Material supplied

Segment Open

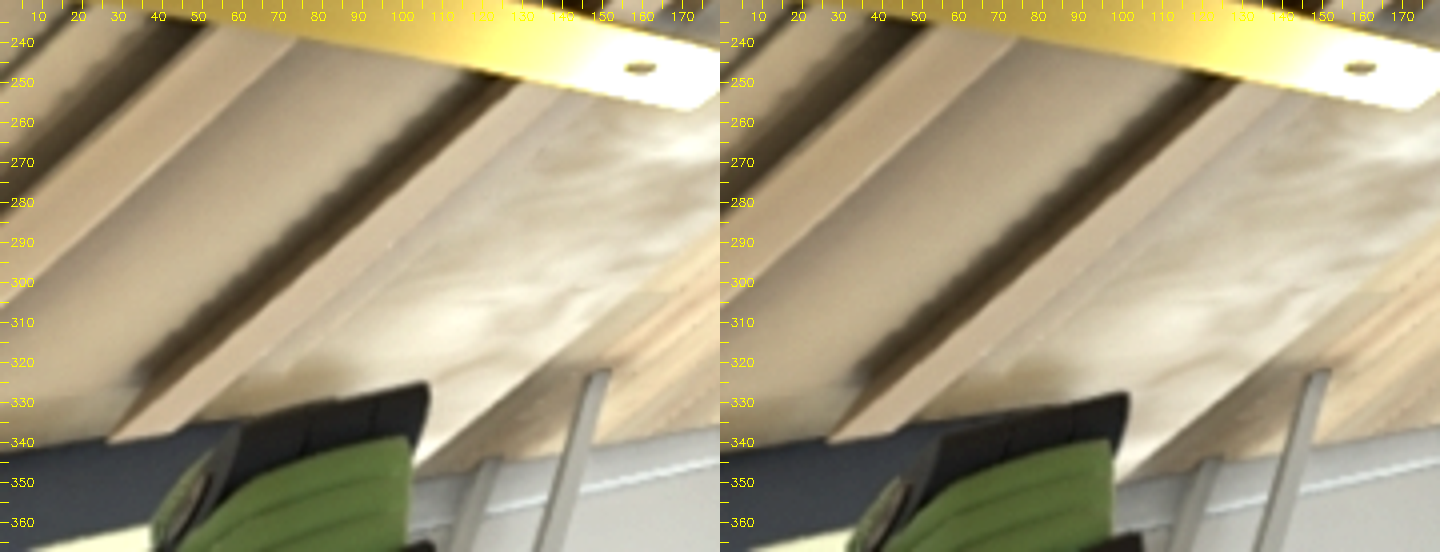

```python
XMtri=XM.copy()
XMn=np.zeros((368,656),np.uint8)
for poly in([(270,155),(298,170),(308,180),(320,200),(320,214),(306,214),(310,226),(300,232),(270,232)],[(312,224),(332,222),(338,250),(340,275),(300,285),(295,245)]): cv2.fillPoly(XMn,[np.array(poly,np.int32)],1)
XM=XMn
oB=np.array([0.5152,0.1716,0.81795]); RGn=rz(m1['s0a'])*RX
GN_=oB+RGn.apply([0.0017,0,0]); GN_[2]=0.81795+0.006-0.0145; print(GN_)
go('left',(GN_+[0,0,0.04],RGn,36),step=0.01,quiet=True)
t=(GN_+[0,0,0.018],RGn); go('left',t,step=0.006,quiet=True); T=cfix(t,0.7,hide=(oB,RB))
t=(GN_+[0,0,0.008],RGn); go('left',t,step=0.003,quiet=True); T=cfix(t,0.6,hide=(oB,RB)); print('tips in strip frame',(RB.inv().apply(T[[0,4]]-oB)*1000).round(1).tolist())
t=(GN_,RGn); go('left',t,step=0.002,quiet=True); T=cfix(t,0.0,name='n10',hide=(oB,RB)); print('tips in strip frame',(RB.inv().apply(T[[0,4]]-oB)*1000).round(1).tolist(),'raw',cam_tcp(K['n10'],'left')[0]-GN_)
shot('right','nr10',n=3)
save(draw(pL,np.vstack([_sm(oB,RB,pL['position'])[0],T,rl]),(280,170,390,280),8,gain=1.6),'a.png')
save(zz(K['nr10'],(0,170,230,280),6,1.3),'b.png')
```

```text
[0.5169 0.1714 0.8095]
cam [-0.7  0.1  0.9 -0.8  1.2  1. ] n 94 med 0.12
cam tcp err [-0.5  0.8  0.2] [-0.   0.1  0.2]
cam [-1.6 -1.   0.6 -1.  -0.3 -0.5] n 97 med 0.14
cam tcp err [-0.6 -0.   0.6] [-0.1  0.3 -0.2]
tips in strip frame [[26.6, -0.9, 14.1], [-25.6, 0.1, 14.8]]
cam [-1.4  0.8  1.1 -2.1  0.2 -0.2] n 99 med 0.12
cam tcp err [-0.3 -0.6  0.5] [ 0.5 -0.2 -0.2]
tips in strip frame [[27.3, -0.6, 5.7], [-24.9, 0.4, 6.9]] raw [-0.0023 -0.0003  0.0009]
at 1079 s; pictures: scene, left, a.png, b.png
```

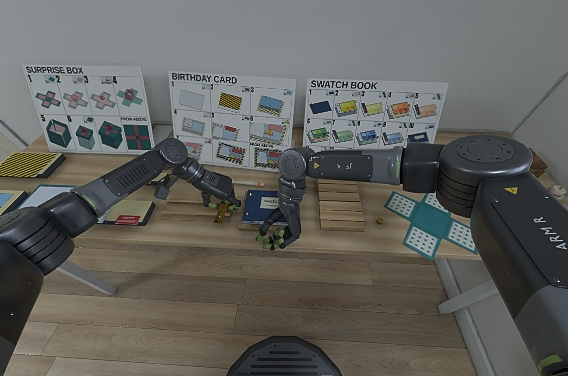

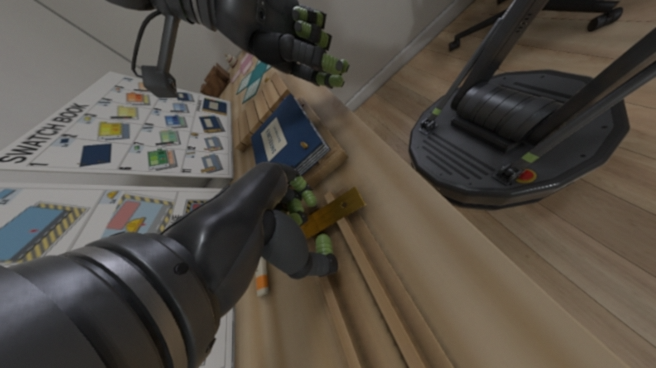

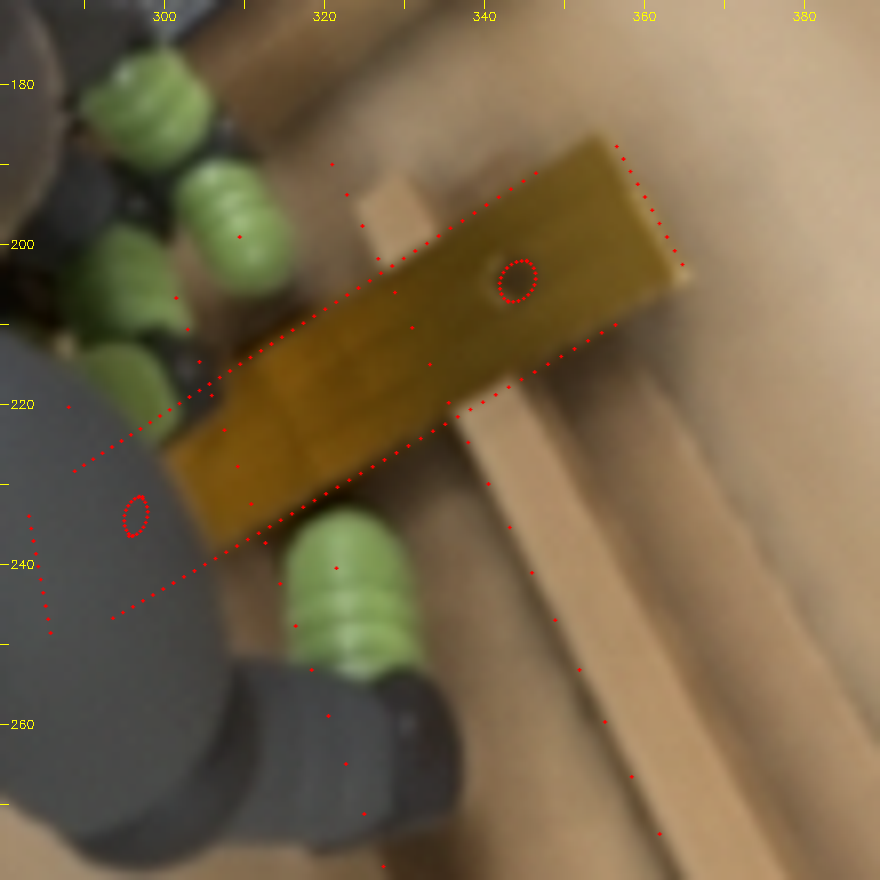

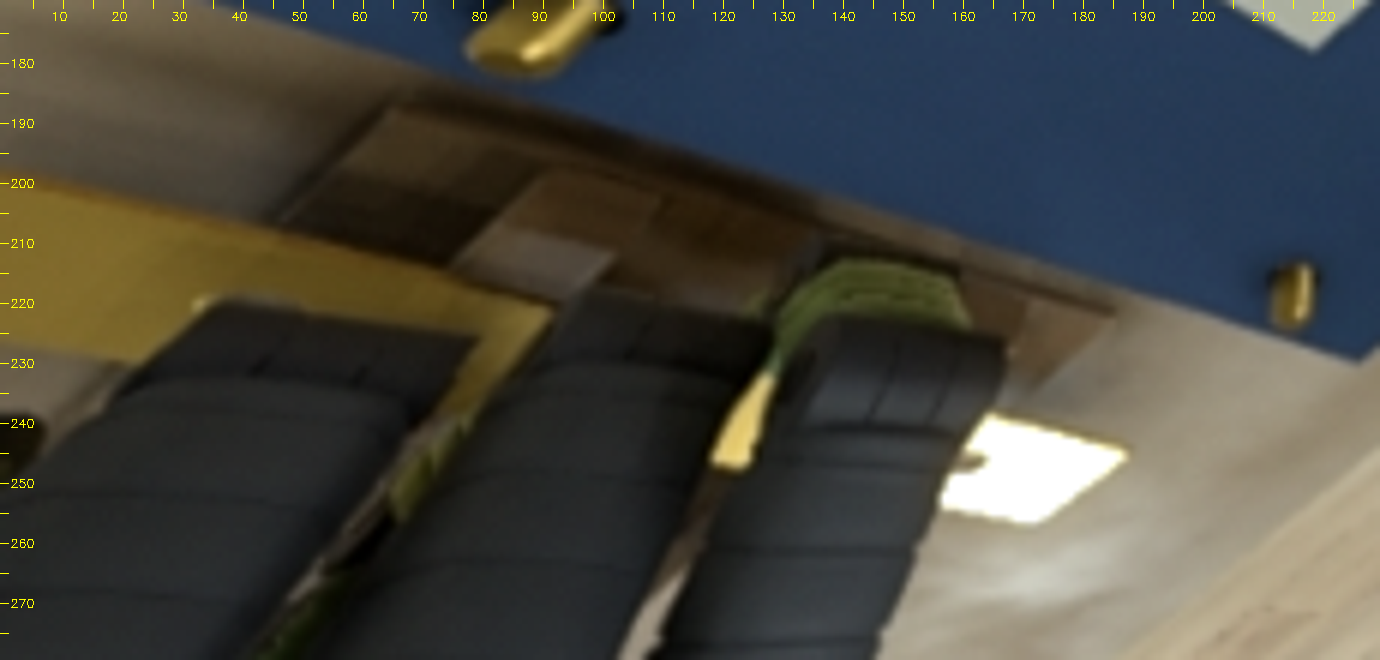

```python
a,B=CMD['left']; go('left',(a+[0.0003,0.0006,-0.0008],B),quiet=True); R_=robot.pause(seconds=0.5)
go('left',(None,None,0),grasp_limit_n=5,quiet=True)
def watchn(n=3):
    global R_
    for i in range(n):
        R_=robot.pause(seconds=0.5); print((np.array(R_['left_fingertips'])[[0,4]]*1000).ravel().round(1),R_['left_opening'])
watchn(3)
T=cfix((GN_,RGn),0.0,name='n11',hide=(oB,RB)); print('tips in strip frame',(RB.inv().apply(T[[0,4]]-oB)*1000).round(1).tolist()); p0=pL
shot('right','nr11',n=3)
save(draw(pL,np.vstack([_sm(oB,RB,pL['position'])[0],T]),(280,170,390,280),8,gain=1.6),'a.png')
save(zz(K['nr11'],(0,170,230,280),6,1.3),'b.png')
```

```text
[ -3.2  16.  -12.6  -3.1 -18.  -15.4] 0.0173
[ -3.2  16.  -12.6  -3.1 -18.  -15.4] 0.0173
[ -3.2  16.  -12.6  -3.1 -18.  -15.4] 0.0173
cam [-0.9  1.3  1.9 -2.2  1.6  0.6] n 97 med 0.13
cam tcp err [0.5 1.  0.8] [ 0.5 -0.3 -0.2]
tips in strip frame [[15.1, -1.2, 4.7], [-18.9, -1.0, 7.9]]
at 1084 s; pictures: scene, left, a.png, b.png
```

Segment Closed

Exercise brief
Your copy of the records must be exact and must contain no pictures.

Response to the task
```python
XMtri=XM.copy()
XMn=np.zeros((368,656),np.uint8)
for poly in([(270,155),(298,170),(308,180),(320,200),(320,214),(306,214),(310,226),(300,232),(270,232)],[(312,224),(332,222),(338,250),(340,275),(300,285),(295,245)]): cv2.fillPoly(XMn,[np.array(poly,np.int32)],1)
XM=XMn
oB=np.array([0.5152,0.1716,0.81795]); RGn=rz(m1['s0a'])*RX
GN_=oB+RGn.apply([0.0017,0,0]); GN_[2]=0.81795+0.006-0.0145; print(GN_)
go('left',(GN_+[0,0,0.04],RGn,36),step=0.01,quiet=True)
t=(GN_+[0,0,0.018],RGn); go('left',t,step=0.006,quiet=True); T=cfix(t,0.7,hide=(oB,RB))
t=(GN_+[0,0,0.008],RGn); go('left',t,step=0.003,quiet=True); T=cfix(t,0.6,hide=(oB,RB)); print('tips in strip frame',(RB.inv().apply(T[[0,4]]-oB)*1000).round(1).tolist())
t=(GN_,RGn); go('left',t,step=0.002,quiet=True); T=cfix(t,0.0,name='n10',hide=(oB,RB)); print('tips in strip frame',(RB.inv().apply(T[[0,4]]-oB)*1000).round(1).tolist(),'raw',cam_tcp(K['n10'],'left')[0]-GN_)
shot('right','nr10',n=3)
save(draw(pL,np.vstack([_sm(oB,RB,pL['position'])[0],T,rl]),(280,170,390,280),8,gain=1.6),'a.png')
save(zz(K['nr10'],(0,170,230,280),6,1.3),'b.png')
```

```text
[0.5169 0.1714 0.8095]
cam [-0.7  0.1  0.9 -0.8  1.2  1. ] n 94 med 0.12
cam tcp err [-0.5  0.8  0.2] [-0.   0.1  0.2]
cam [-1.6 -1.   0.6 -1.  -0.3 -0.5] n 97 med 0.14
cam tcp err [-0.6 -0.   0.6] [-0.1  0.3 -0.2]
tips in strip frame [[26.6, -0.9, 14.1], [-25.6, 0.1, 14.8]]
cam [-1.4  0.8  1.1 -2.1  0.2 -0.2] n 99 med 0.12
cam tcp err [-0.3 -0.6  0.5] [ 0.5 -0.2 -0.2]
tips in strip frame [[27.3, -0.6, 5.7], [-24.9, 0.4, 6.9]] raw [-0.0023 -0.0003  0.0009]
at 1079 s; pictures: scene, left, a.png, b.png
```





```python
a,B=CMD['left']; go('left',(a+[0.0003,0.0006,-0.0008],B),quiet=True); R_=robot.pause(seconds=0.5)
go('left',(None,None,0),grasp_limit_n=5,quiet=True)
def watchn(n=3):
    global R_
    for i in range(n):
        R_=robot.pause(seconds=0.5); print((np.array(R_['left_fingertips'])[[0,4]]*1000).ravel().round(1),R_['left_opening'])
watchn(3)
T=cfix((GN_,RGn),0.0,name='n11',hide=(oB,RB)); print('tips in strip frame',(RB.inv().apply(T[[0,4]]-oB)*1000).round(1).tolist()); p0=pL
shot('right','nr11',n=3)
save(draw(pL,np.vstack([_sm(oB,RB,pL['position'])[0],T]),(280,170,390,280),8,gain=1.6),'a.png')
save(zz(K['nr11'],(0,170,230,280),6,1.3),'b.png')
```

```text
[ -3.2  16.  -12.6  -3.1 -18.  -15.4] 0.0173
[ -3.2  16.  -12.6  -3.1 -18.  -15.4] 0.0173
[ -3.2  16.  -12.6  -3.1 -18.  -15.4] 0.0173
cam [-0.9  1.3  1.9 -2.2  1.6  0.6] n 97 med 0.13
cam tcp err [0.5 1.  0.8] [ 0.5 -0.3 -0.2]
tips in strip frame [[15.1, -1.2, 4.7], [-18.9, -1.0, 7.9]]
at 1084 s; pictures: scene, left, a.png, b.png
```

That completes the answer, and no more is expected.